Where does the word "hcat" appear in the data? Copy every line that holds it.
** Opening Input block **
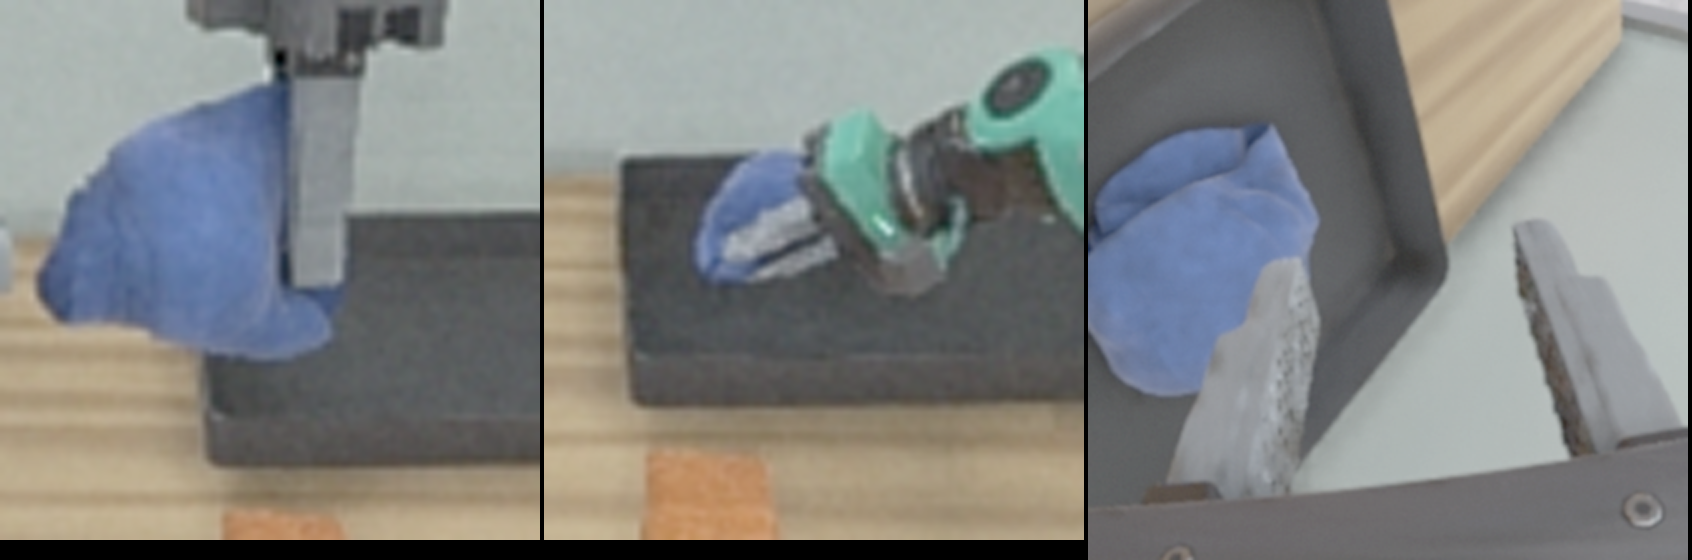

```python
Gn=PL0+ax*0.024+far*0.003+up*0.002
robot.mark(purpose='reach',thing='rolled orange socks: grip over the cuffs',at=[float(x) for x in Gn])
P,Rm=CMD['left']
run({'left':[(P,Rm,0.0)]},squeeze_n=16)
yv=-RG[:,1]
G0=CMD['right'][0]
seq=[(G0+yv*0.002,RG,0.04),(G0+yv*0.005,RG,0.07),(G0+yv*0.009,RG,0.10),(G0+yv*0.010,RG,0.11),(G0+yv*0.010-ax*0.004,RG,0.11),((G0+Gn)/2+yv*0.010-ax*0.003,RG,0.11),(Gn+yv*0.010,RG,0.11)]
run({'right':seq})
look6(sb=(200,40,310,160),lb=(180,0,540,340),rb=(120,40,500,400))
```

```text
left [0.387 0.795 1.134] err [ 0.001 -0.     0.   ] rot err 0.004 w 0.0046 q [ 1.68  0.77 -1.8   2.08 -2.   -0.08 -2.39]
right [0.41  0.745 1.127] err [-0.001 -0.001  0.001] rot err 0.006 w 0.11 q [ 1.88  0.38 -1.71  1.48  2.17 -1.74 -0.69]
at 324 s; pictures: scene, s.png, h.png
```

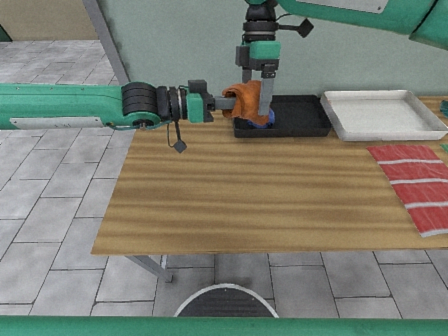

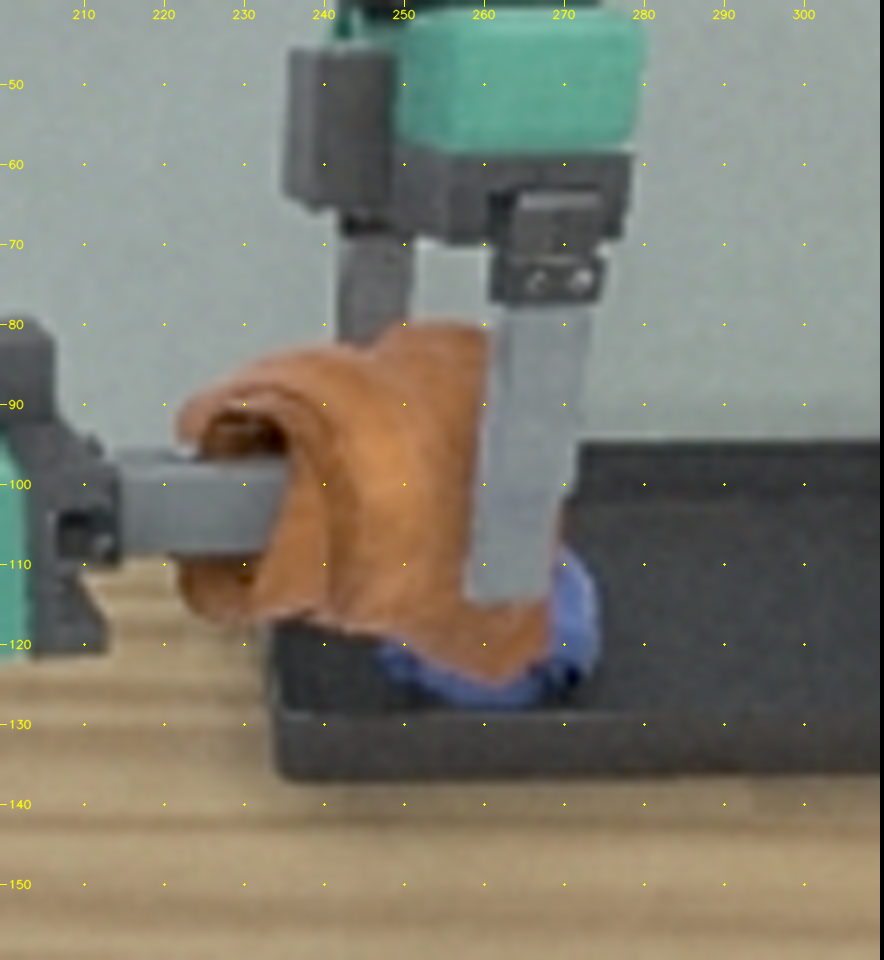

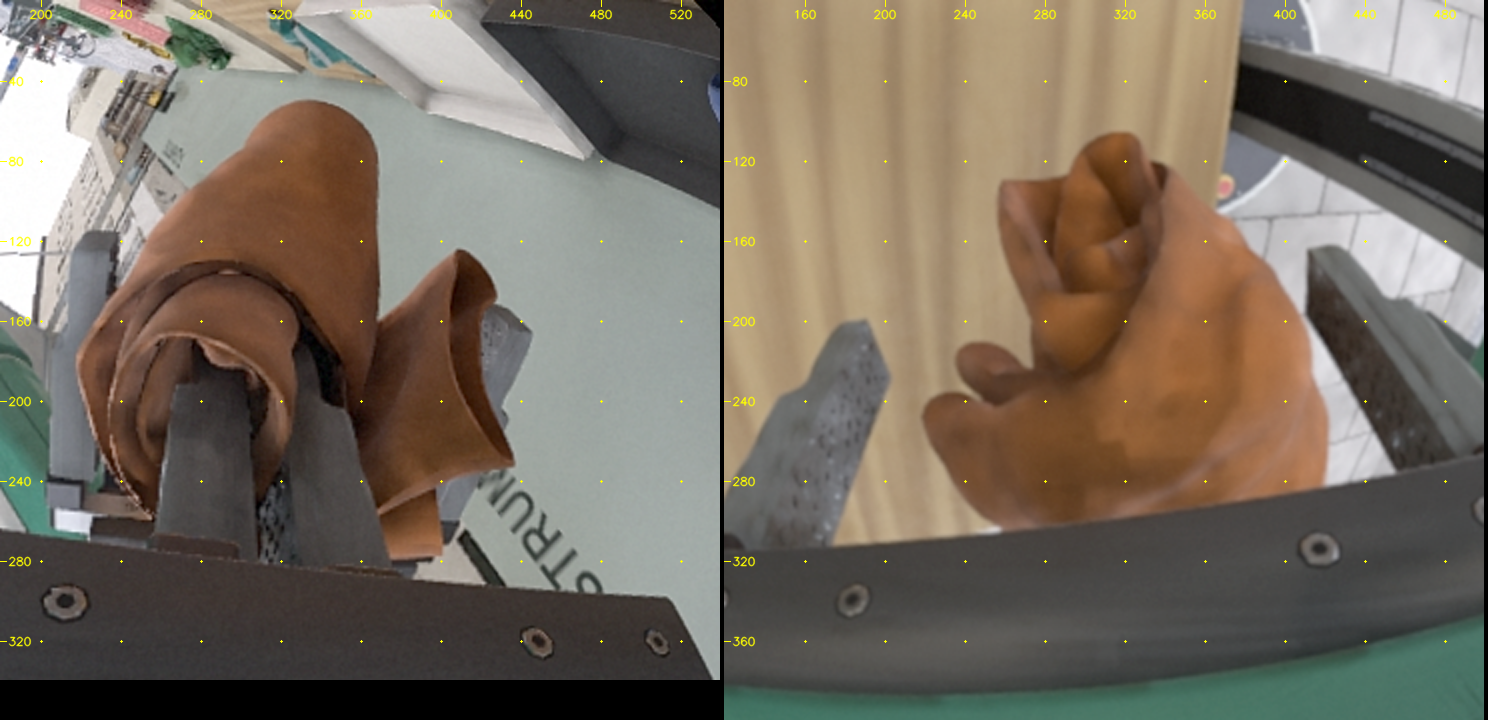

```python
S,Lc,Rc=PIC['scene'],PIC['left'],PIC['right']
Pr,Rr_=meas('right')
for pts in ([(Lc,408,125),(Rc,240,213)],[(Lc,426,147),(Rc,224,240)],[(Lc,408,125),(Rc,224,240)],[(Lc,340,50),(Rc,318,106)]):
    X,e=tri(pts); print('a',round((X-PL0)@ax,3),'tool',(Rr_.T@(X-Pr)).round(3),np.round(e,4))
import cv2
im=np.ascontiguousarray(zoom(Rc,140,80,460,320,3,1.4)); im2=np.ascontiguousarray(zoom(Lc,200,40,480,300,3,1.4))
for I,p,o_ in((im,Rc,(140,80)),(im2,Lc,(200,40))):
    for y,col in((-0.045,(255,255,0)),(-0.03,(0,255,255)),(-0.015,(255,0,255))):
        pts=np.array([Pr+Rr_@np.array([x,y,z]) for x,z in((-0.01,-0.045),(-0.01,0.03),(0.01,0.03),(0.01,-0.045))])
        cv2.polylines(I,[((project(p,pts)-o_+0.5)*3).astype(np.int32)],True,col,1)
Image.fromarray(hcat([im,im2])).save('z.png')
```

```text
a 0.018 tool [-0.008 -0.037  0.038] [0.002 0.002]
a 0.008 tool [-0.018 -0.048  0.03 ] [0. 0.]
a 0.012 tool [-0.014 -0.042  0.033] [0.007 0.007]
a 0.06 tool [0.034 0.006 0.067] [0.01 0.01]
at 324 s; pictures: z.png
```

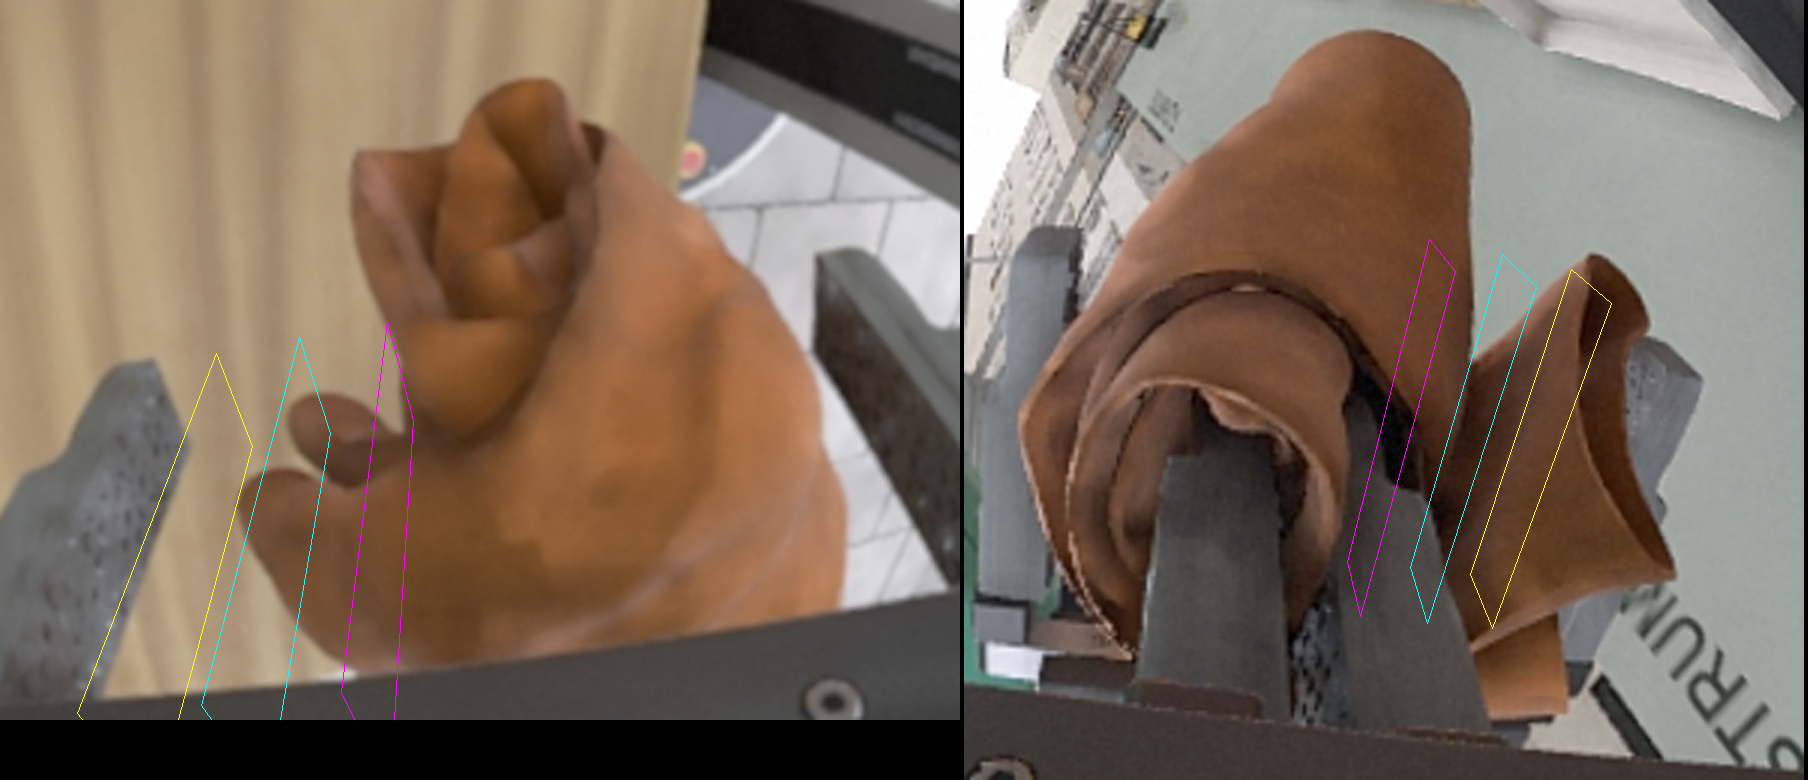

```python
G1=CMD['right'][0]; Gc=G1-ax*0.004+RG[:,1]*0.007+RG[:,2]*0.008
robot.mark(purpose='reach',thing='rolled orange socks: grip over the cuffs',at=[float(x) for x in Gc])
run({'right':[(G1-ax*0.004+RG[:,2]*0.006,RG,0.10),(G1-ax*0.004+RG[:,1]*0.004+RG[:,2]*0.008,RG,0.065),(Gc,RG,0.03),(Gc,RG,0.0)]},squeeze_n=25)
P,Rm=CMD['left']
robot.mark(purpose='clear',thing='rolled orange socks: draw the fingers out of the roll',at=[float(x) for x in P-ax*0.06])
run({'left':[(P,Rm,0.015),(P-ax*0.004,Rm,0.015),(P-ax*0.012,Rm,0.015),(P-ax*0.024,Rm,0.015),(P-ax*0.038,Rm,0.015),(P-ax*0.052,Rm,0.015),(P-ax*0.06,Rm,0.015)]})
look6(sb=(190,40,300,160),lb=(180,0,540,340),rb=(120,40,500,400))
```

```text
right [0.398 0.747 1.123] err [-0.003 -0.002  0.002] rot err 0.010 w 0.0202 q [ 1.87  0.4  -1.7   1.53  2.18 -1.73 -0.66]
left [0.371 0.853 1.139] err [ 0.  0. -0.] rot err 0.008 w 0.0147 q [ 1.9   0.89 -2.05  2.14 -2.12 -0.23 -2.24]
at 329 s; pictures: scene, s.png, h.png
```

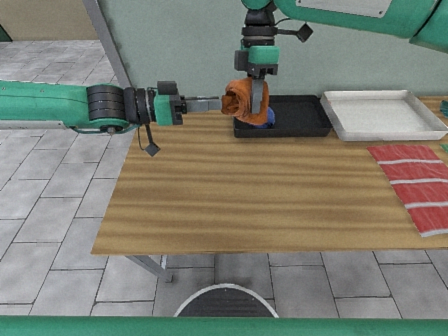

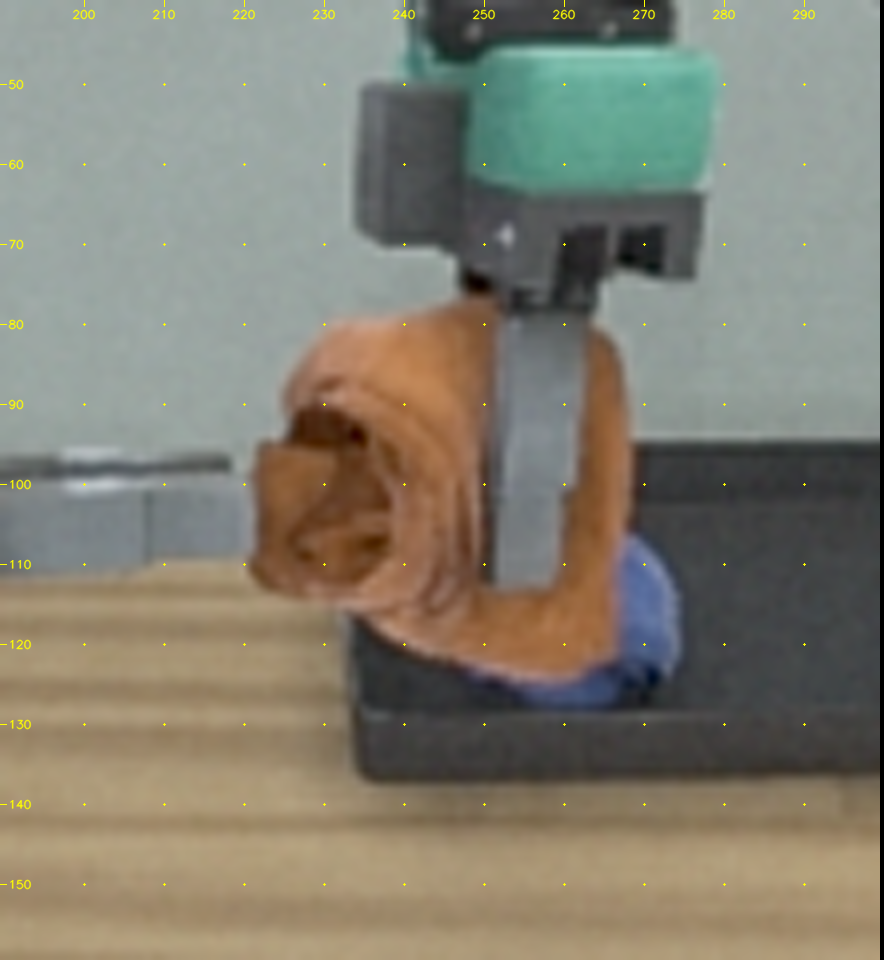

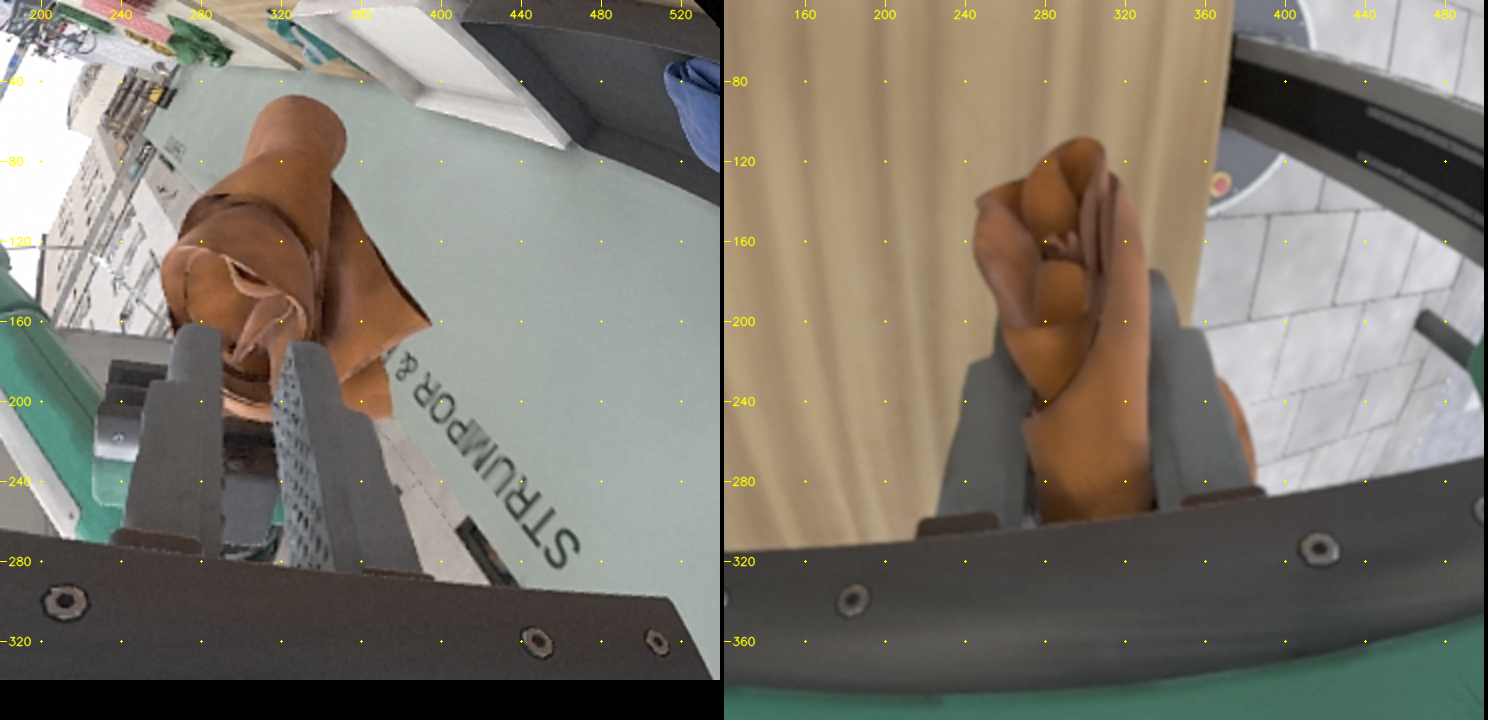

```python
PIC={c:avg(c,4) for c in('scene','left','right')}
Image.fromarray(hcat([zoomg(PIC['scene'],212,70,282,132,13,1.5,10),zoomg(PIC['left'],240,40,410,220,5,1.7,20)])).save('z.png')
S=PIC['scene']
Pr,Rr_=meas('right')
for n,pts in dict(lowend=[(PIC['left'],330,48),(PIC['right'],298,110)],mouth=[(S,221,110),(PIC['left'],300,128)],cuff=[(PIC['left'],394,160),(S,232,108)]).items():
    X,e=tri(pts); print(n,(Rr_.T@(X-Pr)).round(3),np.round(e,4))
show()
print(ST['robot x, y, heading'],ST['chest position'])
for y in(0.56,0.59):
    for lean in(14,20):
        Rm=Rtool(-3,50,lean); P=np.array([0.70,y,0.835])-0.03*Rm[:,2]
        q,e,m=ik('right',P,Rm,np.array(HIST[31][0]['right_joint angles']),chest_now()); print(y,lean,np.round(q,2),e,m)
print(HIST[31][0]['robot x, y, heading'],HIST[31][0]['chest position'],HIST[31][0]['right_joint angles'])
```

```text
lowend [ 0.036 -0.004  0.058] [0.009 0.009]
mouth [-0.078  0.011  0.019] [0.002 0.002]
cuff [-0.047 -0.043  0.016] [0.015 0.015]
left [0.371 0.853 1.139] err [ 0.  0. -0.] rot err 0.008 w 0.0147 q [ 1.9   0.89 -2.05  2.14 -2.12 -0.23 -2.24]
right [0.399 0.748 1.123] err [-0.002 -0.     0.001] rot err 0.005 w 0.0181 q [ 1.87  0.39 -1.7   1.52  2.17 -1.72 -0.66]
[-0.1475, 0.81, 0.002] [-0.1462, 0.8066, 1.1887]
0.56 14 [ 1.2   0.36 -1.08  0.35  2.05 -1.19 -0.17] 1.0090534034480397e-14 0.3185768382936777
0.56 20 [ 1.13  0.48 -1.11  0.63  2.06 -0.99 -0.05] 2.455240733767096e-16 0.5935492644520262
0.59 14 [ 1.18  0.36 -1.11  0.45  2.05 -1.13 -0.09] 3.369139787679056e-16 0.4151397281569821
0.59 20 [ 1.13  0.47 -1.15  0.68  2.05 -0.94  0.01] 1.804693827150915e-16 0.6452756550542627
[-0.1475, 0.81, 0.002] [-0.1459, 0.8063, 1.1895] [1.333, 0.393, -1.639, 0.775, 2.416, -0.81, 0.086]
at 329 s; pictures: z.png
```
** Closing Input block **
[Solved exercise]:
Image.fromarray(hcat([im,im2])).save('z.png')
Image.fromarray(hcat([zoomg(PIC['scene'],212,70,282,132,13,1.5,10),zoomg(PIC['left'],240,40,410,220,5,1.7,20)])).save('z.png')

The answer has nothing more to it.